Greening growth through energy transition and sustainability
Environmental sustainability builds economic resilience. Transitioning to more sustainable energy sources not only reduces environmental harm, but also creates new jobs, while providing valuable new services and building resilience. Shifting to more sustainable business practices also provides the opportunity to accelerate economic recovery and create and maintain globally competitive green workforces. As countries create their decarbonization goals and regulatory environmental policies that shift to low and zero emissions, capital and technology deployment by the private sector will play a key role in this effort. It will largely be up to the business community to develop, finance, build, and operate the solutions needed to power economic growth worldwide, mitigate greenhouse gas emissions, and build resilient, lower-carbon infrastructure.
Enhancing rule of law
Rule of law is paramount to a strong investment climate. When businesses know the rules of the road, they can be more confident in their investment decisions. The rule of law is thus an essential building block and driver of job creation and prosperity. It is also the foundation for strong institutions that constitute vibrant democracies and free enterprise systems, delivering on promises of transparency, predictability, and stability that are vital for inclusive economic growth. The private sector can lead the way.

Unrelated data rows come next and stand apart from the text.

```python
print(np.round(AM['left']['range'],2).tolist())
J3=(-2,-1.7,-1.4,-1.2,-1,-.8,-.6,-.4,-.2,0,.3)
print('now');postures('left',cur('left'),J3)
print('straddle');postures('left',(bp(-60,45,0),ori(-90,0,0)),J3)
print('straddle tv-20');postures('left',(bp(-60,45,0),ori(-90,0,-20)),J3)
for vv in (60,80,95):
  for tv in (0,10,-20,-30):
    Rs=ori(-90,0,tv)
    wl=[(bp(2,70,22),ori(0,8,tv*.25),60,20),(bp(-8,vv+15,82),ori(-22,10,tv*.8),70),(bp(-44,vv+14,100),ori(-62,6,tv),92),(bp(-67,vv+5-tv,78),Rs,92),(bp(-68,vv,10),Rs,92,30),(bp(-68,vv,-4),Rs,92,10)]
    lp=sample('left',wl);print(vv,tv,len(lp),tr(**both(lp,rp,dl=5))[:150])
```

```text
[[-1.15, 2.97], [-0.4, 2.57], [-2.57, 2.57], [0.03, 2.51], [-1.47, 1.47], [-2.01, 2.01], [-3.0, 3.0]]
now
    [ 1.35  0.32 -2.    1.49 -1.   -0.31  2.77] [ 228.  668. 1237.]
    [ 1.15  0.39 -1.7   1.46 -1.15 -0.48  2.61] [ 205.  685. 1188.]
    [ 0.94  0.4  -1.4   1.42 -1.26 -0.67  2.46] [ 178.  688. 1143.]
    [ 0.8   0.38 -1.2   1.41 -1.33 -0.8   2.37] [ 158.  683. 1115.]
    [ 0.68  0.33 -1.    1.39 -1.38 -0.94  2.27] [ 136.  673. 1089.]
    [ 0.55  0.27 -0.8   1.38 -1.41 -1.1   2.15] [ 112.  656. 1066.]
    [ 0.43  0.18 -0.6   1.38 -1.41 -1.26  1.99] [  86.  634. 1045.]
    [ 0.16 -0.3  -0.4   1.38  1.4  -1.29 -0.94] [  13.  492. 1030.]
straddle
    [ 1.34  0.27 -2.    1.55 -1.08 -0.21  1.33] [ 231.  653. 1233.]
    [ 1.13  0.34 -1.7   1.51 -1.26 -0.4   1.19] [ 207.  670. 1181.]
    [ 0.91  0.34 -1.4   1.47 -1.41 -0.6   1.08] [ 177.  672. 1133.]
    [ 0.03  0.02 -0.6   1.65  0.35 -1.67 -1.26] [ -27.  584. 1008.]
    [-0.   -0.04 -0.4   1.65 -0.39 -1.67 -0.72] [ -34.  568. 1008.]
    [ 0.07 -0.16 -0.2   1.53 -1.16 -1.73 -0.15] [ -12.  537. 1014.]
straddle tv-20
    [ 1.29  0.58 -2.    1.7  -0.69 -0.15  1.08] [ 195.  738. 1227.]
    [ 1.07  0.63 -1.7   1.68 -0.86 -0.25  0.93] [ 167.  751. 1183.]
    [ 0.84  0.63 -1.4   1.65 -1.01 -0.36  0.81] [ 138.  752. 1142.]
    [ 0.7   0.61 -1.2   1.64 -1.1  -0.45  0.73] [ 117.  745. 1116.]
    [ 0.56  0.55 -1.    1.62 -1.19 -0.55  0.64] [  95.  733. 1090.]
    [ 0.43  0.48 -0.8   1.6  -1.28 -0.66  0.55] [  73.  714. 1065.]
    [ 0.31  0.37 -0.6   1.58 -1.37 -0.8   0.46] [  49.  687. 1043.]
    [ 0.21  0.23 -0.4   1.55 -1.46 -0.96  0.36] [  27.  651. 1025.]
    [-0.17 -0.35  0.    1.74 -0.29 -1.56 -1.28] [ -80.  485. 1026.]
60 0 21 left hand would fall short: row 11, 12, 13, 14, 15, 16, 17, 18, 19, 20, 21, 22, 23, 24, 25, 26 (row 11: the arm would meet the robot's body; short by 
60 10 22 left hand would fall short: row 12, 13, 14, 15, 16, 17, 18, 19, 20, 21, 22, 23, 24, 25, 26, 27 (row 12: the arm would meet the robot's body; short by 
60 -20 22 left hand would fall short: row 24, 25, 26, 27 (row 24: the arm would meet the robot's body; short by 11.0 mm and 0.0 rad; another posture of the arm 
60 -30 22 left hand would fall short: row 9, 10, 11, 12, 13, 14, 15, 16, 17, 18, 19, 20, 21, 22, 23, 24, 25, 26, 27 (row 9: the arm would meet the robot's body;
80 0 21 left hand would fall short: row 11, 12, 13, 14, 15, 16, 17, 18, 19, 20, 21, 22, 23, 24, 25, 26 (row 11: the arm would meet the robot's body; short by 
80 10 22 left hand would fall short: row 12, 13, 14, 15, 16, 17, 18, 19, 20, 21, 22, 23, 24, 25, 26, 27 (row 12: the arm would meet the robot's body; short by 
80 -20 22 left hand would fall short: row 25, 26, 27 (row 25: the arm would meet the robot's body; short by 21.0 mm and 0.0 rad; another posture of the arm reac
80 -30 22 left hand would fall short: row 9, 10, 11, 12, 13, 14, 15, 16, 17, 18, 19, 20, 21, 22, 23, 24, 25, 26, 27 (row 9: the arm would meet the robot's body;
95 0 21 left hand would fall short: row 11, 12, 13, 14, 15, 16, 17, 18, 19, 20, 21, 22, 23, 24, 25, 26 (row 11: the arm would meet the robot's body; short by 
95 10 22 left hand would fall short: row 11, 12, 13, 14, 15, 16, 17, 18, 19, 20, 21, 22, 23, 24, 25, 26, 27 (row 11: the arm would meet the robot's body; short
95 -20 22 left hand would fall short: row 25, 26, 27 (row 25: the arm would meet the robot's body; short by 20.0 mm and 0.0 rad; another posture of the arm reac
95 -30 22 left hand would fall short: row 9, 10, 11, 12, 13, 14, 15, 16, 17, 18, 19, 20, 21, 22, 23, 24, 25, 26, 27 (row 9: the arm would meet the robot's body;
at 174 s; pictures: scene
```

Through socially responsible investments, we can combat corruption, support access to information, and promote sustainable and inclusive growth, but we need cooperation from regional governments.
Promoting broader inclusion of small- and medium-sized businesses in trade and supply chains
Small and medium enterprises are the backbone of economies across the Americas, representing roughly 99% of businesses and a significant percent of private sector employment. Fostering small and medium enterprises, in particular, businesses owned by women and other under-represented communities, is essential for inclusive growth. Throughout the Americas, there are countless small and medium-sized enterprises that bring quality products and services, innovative thinking and creativity, and jobs to their communities. But small and medium businesses also bear a greater burden from regulatory uncertainty and women-owned businesses and entrepreneurs from under-represented communities often face the added challenge of access to capital.
We need to find better ways to help small and medium companies grow and thrive at home and in global markets. This includes better integrating them into regional supply chains and economies to help them weather economic challenges while also harnessing their potential. Private sector leadership combined with public policies can help close opportunity gaps and drive inclusive growth.